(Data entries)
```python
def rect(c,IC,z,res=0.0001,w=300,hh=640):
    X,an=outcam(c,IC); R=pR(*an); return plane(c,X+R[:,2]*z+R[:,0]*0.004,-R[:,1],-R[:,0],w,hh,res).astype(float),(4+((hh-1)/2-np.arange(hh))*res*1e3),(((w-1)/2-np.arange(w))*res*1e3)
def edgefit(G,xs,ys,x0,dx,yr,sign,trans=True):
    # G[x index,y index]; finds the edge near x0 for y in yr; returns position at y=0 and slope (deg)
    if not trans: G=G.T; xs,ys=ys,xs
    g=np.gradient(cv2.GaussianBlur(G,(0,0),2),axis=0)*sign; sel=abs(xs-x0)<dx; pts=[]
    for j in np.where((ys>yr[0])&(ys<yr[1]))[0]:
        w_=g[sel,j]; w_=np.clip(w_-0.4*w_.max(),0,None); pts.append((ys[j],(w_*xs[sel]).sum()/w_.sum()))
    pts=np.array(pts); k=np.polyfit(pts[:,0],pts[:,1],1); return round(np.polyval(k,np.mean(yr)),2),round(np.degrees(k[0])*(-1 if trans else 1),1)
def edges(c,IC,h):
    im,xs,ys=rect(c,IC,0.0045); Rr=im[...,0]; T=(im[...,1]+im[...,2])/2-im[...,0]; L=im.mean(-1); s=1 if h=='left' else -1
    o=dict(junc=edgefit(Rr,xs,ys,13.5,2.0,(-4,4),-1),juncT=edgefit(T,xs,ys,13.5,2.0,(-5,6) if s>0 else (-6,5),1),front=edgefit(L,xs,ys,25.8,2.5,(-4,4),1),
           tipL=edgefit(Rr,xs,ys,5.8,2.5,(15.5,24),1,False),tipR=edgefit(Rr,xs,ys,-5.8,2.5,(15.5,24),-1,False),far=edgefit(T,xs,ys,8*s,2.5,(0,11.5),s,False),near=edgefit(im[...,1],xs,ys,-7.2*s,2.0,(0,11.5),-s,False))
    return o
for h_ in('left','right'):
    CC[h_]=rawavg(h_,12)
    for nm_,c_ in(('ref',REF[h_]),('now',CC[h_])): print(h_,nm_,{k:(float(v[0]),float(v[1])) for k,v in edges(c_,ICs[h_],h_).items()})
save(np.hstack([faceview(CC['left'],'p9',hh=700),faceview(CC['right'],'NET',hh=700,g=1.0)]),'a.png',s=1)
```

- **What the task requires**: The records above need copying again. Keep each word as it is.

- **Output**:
```python
def rect(c,IC,z,res=0.0001,w=300,hh=640):
    X,an=outcam(c,IC); R=pR(*an); return plane(c,X+R[:,2]*z+R[:,0]*0.004,-R[:,1],-R[:,0],w,hh,res).astype(float),(4+((hh-1)/2-np.arange(hh))*res*1e3),(((w-1)/2-np.arange(w))*res*1e3)
def edgefit(G,xs,ys,x0,dx,yr,sign,trans=True):
    # G[x index,y index]; finds the edge near x0 for y in yr; returns position at y=0 and slope (deg)
    if not trans: G=G.T; xs,ys=ys,xs
    g=np.gradient(cv2.GaussianBlur(G,(0,0),2),axis=0)*sign; sel=abs(xs-x0)<dx; pts=[]
    for j in np.where((ys>yr[0])&(ys<yr[1]))[0]:
        w_=g[sel,j]; w_=np.clip(w_-0.4*w_.max(),0,None); pts.append((ys[j],(w_*xs[sel]).sum()/w_.sum()))
    pts=np.array(pts); k=np.polyfit(pts[:,0],pts[:,1],1); return round(np.polyval(k,np.mean(yr)),2),round(np.degrees(k[0])*(-1 if trans else 1),1)
def edges(c,IC,h):
    im,xs,ys=rect(c,IC,0.0045); Rr=im[...,0]; T=(im[...,1]+im[...,2])/2-im[...,0]; L=im.mean(-1); s=1 if h=='left' else -1
    o=dict(junc=edgefit(Rr,xs,ys,13.5,2.0,(-4,4),-1),juncT=edgefit(T,xs,ys,13.5,2.0,(-5,6) if s>0 else (-6,5),1),front=edgefit(L,xs,ys,25.8,2.5,(-4,4),1),
           tipL=edgefit(Rr,xs,ys,5.8,2.5,(15.5,24),1,False),tipR=edgefit(Rr,xs,ys,-5.8,2.5,(15.5,24),-1,False),far=edgefit(T,xs,ys,8*s,2.5,(0,11.5),s,False),near=edgefit(im[...,1],xs,ys,-7.2*s,2.0,(0,11.5),-s,False))
    return o
for h_ in('left','right'):
    CC[h_]=rawavg(h_,12)
    for nm_,c_ in(('ref',REF[h_]),('now',CC[h_])): print(h_,nm_,{k:(float(v[0]),float(v[1])) for k,v in edges(c_,ICs[h_],h_).items()})
save(np.hstack([faceview(CC['left'],'p9',hh=700),faceview(CC['right'],'NET',hh=700,g=1.0)]),'a.png',s=1)
```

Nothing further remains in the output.